要解决劳工在企业里无权且不能分享经济果实的问题,需要“由下而上”建立起“劳动者赋权”的制度,将权力一步步归还给受薪阶级。我们必须:第一,强化受僱者透过民主程序治理企业的权力,第二,将企业所有权从资本家手中转移到受僱者手中。
有两个制度创新的案例很值得研究,它们为实践上述目标提供了宝贵的经验和教训:“蒙德拉贡合作社”和“瑞典受薪者基金”。
制度案例一:蒙德拉贡合作社
今天的蒙德拉贡合作社,是1991年经过重新设计的联合体系,治理结构依专业分工分成三大部门——制造、销售、金融。工人社员直接所有的个别合作社,构成联合组织的基本单位,每个合作社皆拥有自治权,“蒙德拉贡”仅是这些个别组织的代表。
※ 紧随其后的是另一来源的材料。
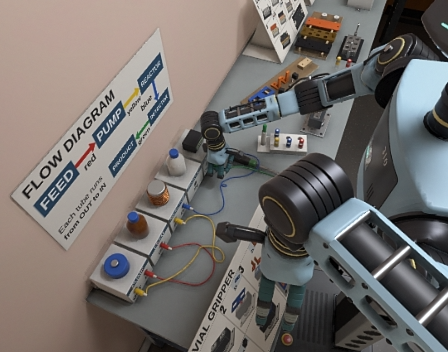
在个别合作社里,最高权力单位是全体工人大会,由合作社内兼具劳动者和社员身份的参加者组成,大会透过民主选举选出各种代表会及委员会。合作社内有两组权力结构,一组代表全体工人行使治理企业的权威,另一组则负责执行前者的决定,专职于管理和技术事项。按合作社规章的精神,负责技术性事务的委员会要服从全体工人的代表。
在“蒙德拉贡”的层次,所有社员参与的全体大会和合作社代表组成的常设委员会,则规划集体的长期发展策略,提供研发、保险、教育等服务,透过团结投资基金,将利润从高获利的合作社分配到财务困难的合作社。
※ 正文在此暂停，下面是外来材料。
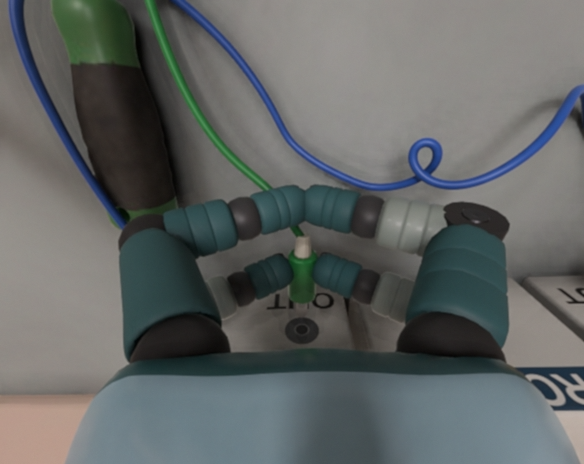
然而自2000年之后,蒙德拉贡合作社的领导者认为,因应全球化的市场压力,必须采取积极扩张的策略,于是投入资源收购其他私营企业。这样做的结果是:截至2007年,整个蒙德拉贡合作社内约10万名工人里,仅有不到40%具社员身份,其他工人则与一般资本主义企业下的受僱者无异。
原本属合作经济的蒙德拉贡合作社,经营方式有日益资本主义化的倾向,早先的合作社社员,如今俨然是受僱员工眼中的集体资本家了。
制度案例二:瑞典受薪者基金
受薪者基金是瑞典社会民主党在1970年代提出的经济政策,目的是将资本主义制度下的企业所有权逐渐社会化。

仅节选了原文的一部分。